Studio album by Ghoti Hook
- Released: November 4, 1997
- Genre: Pop punk, Christian punk
- Label: Tooth & Nail

Ghoti Hook chronology
| Sumo Surprise (1996) | Banana Man (1997) | Songs We Didn't Write (1998) |

= Banana Man (album) =

Banana Man is Ghoti Hook's second CD on Tooth and Nail Records.

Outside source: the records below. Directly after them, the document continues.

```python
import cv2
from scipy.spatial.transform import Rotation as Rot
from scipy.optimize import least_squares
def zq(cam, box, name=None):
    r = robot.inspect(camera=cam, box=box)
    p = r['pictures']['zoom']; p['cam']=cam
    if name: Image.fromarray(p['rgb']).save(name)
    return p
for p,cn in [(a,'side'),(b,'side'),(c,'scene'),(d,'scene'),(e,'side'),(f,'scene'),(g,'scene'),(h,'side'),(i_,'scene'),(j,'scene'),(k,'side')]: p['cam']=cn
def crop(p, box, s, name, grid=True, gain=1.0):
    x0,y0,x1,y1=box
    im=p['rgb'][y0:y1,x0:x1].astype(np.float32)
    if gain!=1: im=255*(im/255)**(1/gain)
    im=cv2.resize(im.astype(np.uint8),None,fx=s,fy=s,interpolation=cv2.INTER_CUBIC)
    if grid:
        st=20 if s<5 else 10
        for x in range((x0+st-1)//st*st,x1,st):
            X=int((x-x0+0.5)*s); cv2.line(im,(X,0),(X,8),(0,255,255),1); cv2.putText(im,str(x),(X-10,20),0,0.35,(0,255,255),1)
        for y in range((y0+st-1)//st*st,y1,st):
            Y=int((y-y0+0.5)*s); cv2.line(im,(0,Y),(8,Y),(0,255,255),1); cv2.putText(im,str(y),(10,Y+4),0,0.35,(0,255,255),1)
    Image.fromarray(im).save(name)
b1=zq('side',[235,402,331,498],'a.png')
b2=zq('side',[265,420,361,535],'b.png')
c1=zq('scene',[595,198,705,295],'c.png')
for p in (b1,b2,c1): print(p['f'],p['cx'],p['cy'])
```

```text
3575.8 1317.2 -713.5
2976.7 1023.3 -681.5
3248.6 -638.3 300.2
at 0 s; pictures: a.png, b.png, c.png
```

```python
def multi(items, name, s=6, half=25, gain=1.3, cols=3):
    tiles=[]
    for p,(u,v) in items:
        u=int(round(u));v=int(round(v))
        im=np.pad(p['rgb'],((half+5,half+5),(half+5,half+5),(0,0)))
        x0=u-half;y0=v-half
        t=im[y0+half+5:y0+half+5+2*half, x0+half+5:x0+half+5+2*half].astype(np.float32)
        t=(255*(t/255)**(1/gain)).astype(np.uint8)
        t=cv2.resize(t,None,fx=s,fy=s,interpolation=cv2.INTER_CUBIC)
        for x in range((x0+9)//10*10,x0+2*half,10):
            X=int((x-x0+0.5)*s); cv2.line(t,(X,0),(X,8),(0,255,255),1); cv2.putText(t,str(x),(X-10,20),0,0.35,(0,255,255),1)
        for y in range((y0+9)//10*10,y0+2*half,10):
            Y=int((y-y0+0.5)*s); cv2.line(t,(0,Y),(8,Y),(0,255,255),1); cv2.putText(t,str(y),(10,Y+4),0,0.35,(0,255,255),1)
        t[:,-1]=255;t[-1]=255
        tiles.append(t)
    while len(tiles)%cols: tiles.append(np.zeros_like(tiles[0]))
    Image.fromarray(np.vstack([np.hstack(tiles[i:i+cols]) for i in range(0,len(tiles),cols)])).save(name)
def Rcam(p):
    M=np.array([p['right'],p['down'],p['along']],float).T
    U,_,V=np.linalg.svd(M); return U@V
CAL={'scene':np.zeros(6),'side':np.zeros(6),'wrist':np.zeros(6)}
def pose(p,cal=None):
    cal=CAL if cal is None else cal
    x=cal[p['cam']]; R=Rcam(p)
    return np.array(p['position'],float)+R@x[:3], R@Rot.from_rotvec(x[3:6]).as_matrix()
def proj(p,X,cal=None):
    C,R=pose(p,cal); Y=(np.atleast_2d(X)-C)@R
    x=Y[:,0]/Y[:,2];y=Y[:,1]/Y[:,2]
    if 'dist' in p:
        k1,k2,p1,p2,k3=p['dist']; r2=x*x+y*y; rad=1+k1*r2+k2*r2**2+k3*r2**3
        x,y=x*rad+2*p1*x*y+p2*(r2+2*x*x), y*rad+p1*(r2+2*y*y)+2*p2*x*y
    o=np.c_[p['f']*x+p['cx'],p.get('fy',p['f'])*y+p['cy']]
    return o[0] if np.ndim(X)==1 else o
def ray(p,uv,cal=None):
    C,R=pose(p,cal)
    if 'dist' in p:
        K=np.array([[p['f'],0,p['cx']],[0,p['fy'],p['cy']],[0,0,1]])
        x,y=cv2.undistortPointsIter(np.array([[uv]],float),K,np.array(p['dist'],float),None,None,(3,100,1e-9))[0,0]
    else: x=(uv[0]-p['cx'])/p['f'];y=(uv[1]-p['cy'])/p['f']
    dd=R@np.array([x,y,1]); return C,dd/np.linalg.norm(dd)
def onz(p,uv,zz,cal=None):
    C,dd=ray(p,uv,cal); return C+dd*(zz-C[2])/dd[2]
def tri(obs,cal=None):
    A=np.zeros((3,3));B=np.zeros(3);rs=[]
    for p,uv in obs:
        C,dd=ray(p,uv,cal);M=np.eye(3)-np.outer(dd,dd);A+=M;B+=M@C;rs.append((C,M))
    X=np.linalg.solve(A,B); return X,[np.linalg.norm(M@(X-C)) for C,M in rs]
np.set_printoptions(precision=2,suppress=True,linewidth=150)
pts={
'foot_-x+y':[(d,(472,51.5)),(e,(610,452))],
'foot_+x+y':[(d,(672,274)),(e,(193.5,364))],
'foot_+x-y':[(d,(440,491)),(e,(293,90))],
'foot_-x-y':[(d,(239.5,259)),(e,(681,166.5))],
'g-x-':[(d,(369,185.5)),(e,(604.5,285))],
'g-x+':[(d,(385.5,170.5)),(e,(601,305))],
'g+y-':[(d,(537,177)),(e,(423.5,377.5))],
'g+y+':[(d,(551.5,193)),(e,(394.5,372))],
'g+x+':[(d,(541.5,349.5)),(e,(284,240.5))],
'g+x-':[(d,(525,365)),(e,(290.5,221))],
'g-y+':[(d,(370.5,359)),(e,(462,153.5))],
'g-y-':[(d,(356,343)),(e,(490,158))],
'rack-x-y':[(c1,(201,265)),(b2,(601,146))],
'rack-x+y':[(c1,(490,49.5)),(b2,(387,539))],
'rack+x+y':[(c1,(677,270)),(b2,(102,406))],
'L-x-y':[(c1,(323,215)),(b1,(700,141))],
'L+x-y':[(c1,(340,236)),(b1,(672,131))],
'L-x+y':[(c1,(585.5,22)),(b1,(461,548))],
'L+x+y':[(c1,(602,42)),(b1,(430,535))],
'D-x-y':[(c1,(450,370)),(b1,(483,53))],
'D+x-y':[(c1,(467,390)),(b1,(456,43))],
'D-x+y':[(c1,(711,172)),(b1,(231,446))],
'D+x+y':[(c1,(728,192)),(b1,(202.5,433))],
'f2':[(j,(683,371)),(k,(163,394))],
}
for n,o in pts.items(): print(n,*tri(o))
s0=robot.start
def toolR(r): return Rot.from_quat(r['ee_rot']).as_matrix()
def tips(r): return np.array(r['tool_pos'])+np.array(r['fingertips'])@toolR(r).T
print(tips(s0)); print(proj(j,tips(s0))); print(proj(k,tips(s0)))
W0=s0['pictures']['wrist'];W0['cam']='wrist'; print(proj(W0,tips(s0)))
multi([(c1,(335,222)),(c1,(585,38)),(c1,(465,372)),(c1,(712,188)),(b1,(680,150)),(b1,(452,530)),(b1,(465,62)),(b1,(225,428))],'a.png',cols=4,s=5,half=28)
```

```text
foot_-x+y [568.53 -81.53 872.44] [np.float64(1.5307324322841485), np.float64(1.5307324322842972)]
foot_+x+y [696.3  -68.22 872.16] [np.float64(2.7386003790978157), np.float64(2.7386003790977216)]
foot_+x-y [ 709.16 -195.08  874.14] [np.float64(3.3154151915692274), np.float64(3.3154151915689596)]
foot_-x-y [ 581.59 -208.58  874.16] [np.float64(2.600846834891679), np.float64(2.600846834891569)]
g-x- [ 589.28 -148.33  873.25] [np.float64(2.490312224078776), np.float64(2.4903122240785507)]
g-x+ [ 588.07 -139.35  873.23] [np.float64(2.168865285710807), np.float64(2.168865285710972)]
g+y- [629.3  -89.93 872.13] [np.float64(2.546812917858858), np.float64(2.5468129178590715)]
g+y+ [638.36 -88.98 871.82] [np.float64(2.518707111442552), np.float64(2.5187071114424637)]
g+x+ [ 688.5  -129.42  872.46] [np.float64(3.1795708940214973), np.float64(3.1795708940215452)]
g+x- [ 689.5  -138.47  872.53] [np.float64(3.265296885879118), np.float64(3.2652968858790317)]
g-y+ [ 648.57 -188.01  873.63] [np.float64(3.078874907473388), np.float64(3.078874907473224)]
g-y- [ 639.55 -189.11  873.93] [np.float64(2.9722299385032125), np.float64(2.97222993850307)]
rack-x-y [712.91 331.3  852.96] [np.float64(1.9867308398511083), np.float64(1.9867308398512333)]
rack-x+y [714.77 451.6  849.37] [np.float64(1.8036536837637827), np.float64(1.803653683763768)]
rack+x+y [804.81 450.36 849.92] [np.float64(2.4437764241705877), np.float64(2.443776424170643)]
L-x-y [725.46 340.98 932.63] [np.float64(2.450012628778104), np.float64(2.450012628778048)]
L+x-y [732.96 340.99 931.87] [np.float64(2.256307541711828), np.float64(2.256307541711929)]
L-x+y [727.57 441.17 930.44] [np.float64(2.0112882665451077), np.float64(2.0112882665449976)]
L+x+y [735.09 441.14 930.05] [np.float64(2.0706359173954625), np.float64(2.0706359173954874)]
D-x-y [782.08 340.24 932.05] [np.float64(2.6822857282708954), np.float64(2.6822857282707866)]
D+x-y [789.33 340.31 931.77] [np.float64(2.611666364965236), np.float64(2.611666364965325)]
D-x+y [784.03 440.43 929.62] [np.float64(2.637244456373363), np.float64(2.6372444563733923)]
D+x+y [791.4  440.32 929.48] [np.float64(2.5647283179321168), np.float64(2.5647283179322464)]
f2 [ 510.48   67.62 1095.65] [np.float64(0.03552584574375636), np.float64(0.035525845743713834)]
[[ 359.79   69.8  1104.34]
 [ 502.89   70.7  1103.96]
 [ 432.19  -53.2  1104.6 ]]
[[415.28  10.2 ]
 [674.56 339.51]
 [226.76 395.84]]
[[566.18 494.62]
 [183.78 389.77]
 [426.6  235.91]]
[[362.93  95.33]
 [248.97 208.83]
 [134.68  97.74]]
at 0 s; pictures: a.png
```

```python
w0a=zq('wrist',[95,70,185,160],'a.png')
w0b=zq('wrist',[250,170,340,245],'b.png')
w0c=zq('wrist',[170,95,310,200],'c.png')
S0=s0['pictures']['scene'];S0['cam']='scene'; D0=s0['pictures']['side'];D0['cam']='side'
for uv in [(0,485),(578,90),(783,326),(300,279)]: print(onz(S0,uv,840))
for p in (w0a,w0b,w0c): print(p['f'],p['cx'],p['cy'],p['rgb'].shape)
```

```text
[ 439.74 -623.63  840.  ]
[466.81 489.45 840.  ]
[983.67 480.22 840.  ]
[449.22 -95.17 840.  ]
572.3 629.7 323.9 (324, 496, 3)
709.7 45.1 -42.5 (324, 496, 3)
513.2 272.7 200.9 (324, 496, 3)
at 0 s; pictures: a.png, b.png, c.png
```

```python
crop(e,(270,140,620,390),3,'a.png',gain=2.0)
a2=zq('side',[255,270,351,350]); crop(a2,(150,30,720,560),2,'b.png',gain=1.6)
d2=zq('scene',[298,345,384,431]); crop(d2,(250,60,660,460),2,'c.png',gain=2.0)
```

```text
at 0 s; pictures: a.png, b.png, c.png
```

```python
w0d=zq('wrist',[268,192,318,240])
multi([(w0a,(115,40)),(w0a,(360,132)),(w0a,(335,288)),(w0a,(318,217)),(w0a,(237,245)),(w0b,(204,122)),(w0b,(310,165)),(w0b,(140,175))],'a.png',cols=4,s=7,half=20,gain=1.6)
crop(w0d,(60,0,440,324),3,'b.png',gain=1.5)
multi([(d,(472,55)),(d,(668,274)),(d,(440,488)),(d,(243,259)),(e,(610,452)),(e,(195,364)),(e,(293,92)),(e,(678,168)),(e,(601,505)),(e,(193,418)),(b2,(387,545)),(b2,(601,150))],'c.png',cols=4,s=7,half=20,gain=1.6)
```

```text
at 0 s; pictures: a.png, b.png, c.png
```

It continues the band's trademark sound started with Sumo Surprise, combining Christianity with humor and fast melodic punk.

Professional ratings
Review scores
| Source | Rating |
| Allmusic | link |

== Track listing ==
1. Banana Man
2. Estevan
3. My Bike
4. The Box
5. Middle Ground
6. Running Away
7. The Box
8. Just Fools
9. Cowboy
10. Untitled Track
11. Love by the Numbers
12. At the Zoo
13. The Box
14. Monsters
15. Gimme a Chance
16. The Box

"The Box" is the name for four separate tracks, all the same song played at different speeds. The untitled track is three seconds long, and consists of someone yelling in Spanish, "Yo quiero mandar besos y brasos a la toda la Bolivia!" In English, this is "I want to give kisses and hugs to all of Bolivia!"